For this quarter, DTC earned $5.036 billion, with a loss of $420 million. That contrasts with $5.525 billion and $512 million in losses last quarter.
Disney is apparently heading in the right direction, which it should be. Remember that the company laid off thousands of employees earlier this year.
The purpose of those layoffs was to add a layer of cost control to the business, given that its profits had shrunk in recent years.
Yes, the pandemic played a vital factor there, but Wall Street is long past excuses at this point.
Still, the divisions that earn the most money matter more to Disney’s bottom line.
Linear Networks remains in decline. For the quarter, Disney reported income of $2.628 billion. As a reminder, Disney spllits ESPN now.
So, there’s not a direct year-to-year comparison here. However, ESPN earned $3.910 billion.
Meanwhile, our favorite, the Parks, Experiences and Products division continues to dominate.

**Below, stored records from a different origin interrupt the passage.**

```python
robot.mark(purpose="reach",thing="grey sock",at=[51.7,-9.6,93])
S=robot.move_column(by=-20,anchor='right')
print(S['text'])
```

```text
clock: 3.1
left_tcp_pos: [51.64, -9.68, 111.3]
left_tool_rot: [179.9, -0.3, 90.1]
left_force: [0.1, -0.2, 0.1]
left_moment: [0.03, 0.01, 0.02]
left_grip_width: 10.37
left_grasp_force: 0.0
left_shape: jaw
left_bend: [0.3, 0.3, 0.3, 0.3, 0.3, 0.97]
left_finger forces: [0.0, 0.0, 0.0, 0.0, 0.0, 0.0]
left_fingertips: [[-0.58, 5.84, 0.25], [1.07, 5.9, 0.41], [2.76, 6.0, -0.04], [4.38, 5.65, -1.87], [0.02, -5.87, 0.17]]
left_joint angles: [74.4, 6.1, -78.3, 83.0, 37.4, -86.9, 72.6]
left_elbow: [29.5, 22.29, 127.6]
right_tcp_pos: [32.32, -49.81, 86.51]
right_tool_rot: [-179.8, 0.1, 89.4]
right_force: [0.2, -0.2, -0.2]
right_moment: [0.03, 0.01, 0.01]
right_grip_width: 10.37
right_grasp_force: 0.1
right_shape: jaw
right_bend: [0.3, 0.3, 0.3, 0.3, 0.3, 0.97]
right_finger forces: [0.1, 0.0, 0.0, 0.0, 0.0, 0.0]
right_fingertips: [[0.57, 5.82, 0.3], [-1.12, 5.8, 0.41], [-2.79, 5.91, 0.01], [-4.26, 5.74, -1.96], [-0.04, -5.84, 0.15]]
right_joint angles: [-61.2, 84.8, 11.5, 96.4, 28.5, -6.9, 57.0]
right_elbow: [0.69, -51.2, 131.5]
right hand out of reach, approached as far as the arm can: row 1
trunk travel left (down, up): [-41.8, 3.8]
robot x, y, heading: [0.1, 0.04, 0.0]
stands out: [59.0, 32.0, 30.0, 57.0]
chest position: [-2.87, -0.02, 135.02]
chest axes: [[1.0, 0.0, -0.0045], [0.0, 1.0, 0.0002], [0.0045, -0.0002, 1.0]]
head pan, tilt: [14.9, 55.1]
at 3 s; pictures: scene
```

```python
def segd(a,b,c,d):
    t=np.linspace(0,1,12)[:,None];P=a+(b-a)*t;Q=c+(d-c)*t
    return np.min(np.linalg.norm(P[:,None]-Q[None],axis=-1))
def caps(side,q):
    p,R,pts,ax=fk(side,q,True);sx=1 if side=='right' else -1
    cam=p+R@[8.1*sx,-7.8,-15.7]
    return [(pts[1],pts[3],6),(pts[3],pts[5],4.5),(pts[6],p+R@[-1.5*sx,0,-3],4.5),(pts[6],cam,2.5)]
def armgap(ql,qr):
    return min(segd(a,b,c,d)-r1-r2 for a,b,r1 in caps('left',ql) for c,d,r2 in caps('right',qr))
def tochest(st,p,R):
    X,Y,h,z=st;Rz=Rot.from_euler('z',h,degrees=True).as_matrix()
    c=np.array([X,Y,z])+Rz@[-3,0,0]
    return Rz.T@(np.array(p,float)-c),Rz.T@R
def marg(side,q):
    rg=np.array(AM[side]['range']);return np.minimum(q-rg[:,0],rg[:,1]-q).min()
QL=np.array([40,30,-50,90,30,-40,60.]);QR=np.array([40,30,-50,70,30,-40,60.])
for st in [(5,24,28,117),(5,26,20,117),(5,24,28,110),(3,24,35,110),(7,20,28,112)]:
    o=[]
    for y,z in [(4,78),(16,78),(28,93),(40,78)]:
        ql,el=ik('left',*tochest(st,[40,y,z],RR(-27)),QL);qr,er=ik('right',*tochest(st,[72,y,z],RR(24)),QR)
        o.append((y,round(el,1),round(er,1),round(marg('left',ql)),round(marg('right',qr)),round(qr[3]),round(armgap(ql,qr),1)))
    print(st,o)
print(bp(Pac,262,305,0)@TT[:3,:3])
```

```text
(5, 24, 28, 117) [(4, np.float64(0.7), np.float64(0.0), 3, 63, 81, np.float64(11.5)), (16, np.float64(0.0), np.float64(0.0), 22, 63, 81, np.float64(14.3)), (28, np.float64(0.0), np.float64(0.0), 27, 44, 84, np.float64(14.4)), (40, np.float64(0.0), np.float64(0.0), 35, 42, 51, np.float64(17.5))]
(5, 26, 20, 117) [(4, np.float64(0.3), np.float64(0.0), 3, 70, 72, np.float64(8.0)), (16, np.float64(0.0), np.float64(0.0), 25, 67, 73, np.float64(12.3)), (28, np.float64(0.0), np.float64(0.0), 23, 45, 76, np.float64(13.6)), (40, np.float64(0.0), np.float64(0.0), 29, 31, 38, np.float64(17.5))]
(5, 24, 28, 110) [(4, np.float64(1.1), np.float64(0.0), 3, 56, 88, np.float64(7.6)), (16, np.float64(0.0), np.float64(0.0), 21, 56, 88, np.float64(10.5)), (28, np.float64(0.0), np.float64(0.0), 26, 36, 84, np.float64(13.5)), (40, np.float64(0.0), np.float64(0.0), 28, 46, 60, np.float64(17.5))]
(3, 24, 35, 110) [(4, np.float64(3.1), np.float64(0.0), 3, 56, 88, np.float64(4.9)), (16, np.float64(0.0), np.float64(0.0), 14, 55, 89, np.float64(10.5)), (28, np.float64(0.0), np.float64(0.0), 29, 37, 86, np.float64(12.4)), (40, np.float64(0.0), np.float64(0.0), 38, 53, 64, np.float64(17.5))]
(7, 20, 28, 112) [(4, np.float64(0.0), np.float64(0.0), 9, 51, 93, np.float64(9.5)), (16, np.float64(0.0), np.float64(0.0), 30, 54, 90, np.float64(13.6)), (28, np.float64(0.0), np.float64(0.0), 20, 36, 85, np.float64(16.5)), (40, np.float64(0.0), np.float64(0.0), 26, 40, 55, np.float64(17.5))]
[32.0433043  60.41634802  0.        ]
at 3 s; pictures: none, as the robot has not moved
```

Despite reports of lower crowds at certain times, the overall Parks division earned a whopping $8.16 billion. That’s an increase of right at ten percent from last year’s $7.425 billion.
Operating income went from $1.514 billion in the final quarter of 2022 to $1.759 billion this quarter.
Final Thoughts
Disney CEO Bob Iger has taken the unusual step of speaking at CNBC with the announcement of today’s earnings report. Think of it as a victory lap for a good earnings report.
So, I’ll save a deeper dive of Disney’s Fiscal 2023 financials for a later date.
The TL:DR here is that Disney entered a transitional phase last year with the Chapek-for-Iger trade.
Due to the writer’s strike and impending business moves, Disney will remain in transition for Fiscal 2024 as well.